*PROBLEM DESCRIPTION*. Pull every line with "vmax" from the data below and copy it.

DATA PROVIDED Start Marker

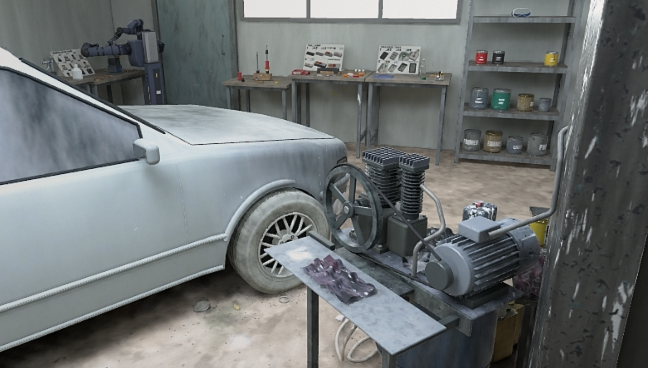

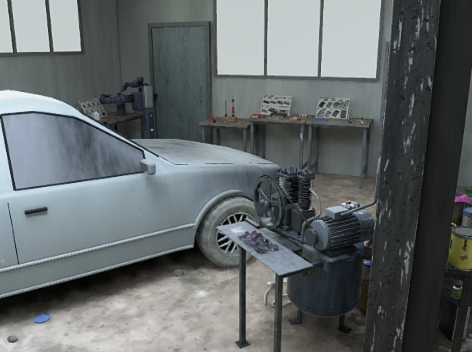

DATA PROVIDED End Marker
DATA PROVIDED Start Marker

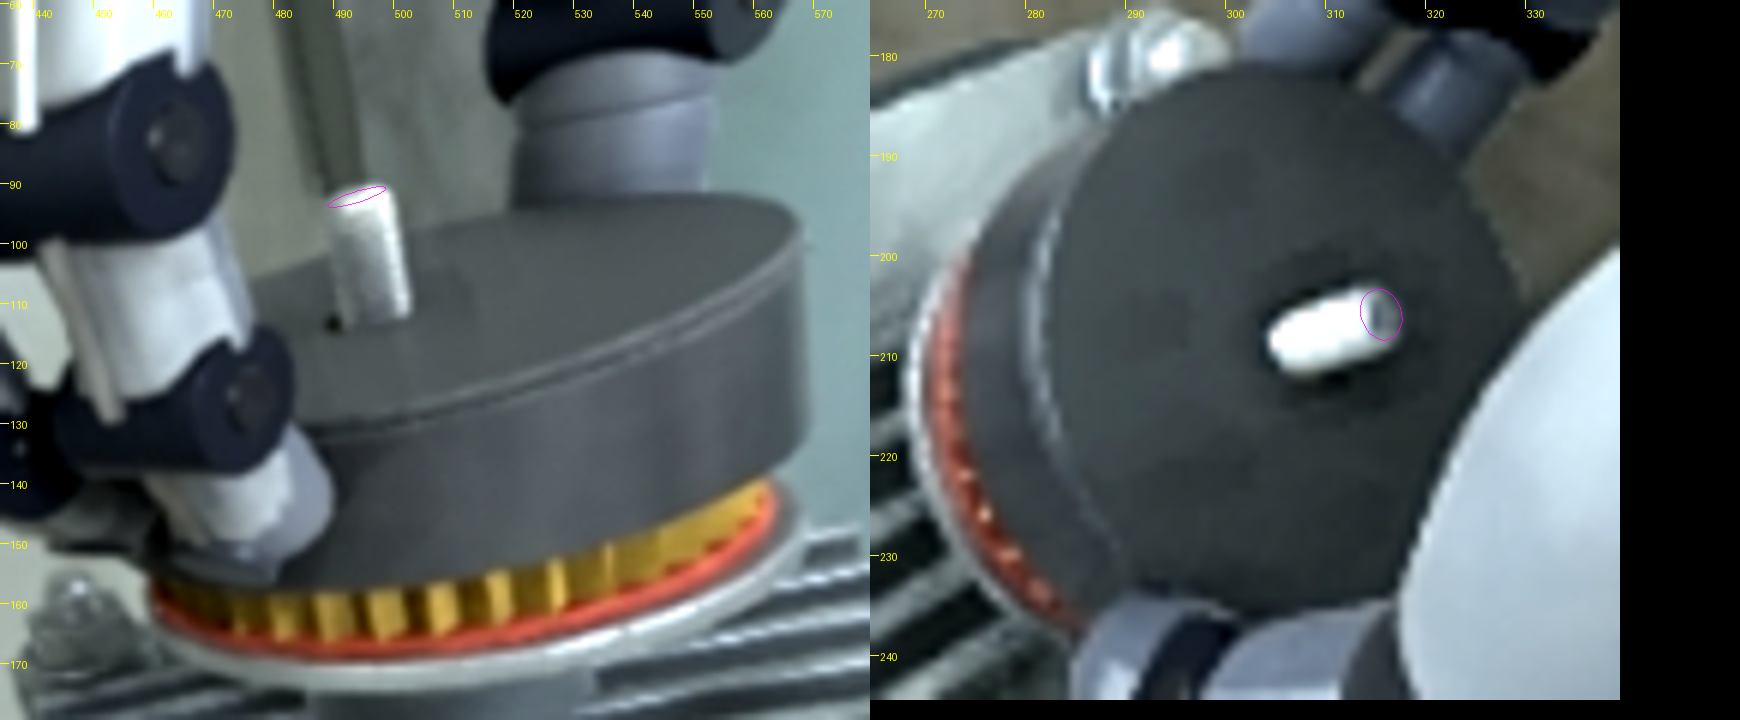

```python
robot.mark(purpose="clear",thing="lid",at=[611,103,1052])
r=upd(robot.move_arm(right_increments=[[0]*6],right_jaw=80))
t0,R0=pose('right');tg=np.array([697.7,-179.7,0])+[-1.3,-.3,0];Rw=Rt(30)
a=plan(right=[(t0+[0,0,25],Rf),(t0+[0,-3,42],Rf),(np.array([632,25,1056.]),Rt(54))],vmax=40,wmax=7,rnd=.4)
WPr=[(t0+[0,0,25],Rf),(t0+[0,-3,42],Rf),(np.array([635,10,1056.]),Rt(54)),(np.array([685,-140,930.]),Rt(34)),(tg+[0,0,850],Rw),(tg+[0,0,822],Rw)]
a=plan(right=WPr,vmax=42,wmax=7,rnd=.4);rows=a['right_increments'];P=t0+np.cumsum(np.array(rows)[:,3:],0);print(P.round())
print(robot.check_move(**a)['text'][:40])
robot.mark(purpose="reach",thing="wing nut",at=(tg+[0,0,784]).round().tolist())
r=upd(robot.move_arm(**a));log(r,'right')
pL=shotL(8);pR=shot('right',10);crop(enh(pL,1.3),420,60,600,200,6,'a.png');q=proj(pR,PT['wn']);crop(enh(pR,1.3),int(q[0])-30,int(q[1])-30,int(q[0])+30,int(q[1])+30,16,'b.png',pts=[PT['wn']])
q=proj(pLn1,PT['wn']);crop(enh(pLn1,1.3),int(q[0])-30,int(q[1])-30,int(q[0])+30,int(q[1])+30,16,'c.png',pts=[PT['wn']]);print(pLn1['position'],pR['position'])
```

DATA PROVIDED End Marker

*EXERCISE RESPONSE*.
a=plan(right=[(t0+[0,0,25],Rf),(t0+[0,-3,42],Rf),(np.array([632,25,1056.]),Rt(54))],vmax=40,wmax=7,rnd=.4)
a=plan(right=WPr,vmax=42,wmax=7,rnd=.4);rows=a['right_increments'];P=t0+np.cumsum(np.array(rows)[:,3:],0);print(P.round())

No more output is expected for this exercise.